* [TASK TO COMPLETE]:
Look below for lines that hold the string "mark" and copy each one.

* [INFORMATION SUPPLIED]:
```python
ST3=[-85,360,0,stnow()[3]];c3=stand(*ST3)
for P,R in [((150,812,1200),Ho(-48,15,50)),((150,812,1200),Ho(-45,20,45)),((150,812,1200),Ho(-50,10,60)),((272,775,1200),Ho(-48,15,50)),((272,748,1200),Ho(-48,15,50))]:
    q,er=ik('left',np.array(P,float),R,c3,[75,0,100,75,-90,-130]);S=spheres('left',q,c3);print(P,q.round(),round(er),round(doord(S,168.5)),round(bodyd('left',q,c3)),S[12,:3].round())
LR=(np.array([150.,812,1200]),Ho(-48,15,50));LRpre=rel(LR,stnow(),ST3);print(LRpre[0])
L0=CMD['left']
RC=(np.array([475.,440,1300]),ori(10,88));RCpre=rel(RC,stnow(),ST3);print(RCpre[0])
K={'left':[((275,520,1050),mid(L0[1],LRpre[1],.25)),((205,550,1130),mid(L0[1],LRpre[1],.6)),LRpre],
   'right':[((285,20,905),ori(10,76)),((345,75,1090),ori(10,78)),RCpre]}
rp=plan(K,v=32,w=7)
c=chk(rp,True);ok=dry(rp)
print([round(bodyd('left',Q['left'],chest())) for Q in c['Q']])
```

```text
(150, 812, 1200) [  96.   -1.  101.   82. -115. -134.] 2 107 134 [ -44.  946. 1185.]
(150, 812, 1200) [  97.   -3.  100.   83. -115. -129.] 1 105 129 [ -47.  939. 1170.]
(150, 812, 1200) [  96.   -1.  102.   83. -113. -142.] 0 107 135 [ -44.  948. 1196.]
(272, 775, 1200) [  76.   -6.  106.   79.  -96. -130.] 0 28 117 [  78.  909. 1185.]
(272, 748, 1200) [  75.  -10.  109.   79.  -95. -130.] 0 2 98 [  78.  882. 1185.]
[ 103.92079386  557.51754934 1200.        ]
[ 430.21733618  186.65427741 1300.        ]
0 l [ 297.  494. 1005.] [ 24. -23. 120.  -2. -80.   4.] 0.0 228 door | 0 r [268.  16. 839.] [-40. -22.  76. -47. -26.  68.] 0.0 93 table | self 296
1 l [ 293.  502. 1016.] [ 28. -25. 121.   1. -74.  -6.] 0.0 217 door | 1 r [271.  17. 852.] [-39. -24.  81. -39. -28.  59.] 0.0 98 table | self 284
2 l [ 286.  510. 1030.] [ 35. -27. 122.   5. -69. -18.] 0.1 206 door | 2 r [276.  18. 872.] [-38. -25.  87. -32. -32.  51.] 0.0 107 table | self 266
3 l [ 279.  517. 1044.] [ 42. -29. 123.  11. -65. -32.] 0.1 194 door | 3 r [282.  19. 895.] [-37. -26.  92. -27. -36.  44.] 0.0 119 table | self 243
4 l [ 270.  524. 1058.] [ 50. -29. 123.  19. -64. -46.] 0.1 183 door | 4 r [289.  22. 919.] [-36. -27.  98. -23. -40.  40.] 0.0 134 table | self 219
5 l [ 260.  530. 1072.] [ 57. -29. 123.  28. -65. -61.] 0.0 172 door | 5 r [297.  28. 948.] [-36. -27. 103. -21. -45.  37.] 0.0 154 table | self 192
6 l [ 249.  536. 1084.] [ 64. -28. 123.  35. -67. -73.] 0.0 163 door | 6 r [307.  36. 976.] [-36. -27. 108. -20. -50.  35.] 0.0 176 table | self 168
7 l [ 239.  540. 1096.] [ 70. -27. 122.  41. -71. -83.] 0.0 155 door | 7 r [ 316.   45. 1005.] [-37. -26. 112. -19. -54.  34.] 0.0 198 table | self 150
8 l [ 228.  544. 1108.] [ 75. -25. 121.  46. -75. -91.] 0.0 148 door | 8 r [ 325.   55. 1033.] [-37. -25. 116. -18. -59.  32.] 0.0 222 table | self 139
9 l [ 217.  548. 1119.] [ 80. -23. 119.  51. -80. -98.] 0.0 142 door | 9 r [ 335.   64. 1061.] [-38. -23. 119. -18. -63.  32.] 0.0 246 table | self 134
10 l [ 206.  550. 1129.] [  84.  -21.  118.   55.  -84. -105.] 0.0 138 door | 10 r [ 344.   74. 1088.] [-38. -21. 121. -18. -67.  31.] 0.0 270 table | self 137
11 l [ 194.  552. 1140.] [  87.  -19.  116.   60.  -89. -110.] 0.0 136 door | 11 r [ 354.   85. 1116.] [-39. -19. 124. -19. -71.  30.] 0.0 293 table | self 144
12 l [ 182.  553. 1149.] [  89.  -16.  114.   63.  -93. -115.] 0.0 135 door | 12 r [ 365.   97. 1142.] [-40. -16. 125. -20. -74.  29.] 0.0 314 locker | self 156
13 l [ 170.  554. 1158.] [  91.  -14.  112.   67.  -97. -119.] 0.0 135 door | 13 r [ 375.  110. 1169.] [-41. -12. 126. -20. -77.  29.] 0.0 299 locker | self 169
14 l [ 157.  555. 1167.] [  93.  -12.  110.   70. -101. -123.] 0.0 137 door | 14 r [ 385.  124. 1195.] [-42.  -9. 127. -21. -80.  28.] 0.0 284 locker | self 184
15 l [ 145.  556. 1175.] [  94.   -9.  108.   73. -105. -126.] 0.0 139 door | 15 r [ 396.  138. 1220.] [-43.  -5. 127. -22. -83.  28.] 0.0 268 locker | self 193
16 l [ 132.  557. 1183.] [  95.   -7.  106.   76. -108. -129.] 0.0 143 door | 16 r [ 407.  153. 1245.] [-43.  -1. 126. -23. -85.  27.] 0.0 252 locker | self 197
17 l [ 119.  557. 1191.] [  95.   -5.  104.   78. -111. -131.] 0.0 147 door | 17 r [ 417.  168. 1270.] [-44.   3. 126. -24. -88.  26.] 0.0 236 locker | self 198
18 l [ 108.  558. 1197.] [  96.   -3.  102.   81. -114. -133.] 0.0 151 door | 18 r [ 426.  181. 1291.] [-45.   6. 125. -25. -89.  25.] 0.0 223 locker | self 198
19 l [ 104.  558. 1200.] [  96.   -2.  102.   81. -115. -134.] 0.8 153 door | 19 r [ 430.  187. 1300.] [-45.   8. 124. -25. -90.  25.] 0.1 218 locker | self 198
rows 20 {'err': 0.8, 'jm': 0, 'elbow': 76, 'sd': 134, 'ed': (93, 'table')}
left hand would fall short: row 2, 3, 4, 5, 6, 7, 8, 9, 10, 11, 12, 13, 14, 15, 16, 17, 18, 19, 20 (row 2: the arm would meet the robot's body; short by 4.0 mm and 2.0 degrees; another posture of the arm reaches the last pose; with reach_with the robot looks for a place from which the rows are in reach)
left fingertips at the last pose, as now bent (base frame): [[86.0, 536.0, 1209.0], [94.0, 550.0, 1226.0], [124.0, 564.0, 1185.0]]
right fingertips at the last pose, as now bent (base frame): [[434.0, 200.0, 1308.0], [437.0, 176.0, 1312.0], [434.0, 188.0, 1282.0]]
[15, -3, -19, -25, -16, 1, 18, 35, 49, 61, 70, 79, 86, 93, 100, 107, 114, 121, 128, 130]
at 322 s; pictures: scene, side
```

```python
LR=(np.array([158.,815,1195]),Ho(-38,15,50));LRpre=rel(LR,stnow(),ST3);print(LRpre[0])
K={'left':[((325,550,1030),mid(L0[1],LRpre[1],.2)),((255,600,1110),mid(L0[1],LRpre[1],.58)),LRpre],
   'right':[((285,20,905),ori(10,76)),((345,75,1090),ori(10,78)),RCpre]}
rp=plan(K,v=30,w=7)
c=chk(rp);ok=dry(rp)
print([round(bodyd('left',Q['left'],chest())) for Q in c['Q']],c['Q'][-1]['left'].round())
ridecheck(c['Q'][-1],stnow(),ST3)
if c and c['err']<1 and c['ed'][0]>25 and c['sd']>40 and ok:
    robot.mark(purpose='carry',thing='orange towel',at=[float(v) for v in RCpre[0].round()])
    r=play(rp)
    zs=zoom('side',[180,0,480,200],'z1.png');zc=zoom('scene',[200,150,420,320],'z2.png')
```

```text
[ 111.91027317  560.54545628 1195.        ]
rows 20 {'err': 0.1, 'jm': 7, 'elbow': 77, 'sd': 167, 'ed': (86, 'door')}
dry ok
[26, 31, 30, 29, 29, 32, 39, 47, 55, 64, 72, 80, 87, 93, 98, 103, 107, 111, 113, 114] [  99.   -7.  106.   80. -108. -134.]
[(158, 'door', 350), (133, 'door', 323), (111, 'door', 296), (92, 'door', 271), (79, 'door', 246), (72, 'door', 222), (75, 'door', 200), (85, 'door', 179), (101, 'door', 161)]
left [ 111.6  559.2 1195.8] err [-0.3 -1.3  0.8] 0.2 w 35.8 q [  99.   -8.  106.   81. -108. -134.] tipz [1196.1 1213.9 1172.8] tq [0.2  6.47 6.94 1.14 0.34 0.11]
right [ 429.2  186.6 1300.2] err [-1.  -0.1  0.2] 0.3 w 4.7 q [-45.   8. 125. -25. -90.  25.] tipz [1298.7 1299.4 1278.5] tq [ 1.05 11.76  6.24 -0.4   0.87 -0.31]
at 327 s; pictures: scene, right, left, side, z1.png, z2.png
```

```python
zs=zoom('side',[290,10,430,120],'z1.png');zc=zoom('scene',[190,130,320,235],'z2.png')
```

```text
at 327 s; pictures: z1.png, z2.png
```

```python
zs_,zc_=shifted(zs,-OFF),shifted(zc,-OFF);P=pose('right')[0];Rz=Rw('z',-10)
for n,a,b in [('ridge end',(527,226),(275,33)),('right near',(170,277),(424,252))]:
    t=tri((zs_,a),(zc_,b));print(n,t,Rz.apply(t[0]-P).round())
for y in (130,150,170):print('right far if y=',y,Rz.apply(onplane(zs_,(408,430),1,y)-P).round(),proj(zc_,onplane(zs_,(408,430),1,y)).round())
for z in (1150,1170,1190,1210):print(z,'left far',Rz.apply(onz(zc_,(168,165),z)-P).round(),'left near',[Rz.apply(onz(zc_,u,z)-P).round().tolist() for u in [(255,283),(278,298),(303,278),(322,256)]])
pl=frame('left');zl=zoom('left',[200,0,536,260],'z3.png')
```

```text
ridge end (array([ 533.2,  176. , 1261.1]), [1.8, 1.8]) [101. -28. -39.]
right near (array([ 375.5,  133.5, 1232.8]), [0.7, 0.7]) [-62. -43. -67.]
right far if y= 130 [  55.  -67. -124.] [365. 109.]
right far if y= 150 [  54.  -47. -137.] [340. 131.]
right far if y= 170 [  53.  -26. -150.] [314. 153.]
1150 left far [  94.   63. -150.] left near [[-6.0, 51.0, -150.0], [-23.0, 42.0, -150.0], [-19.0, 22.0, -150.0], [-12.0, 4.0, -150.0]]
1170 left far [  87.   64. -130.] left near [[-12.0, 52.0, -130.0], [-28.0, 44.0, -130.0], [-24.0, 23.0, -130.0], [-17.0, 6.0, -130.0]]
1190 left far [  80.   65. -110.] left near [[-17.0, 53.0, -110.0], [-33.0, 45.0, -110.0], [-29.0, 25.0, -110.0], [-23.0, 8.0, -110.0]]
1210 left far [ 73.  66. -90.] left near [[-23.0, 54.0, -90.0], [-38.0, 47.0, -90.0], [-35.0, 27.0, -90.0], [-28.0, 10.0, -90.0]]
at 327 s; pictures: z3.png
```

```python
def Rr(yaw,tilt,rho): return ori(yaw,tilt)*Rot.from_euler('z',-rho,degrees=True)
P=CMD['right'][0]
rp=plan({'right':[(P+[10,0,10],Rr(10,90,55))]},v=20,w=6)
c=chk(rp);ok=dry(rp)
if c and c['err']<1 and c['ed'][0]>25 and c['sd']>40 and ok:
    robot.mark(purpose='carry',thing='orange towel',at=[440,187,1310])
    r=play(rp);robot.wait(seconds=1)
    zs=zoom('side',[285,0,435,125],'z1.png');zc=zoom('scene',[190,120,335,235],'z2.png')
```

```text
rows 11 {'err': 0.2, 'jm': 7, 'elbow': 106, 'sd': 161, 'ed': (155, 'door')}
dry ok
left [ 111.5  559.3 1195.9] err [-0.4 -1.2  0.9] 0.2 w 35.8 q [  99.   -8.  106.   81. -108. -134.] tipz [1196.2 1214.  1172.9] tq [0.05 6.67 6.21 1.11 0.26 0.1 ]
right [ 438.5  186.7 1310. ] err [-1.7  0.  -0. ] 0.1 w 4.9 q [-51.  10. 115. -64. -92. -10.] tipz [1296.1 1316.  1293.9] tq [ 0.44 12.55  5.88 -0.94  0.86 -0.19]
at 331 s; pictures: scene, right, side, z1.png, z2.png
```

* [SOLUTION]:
    robot.mark(purpose='carry',thing='orange towel',at=[float(v) for v in RCpre[0].round()])
    robot.mark(purpose='carry',thing='orange towel',at=[440,187,1310])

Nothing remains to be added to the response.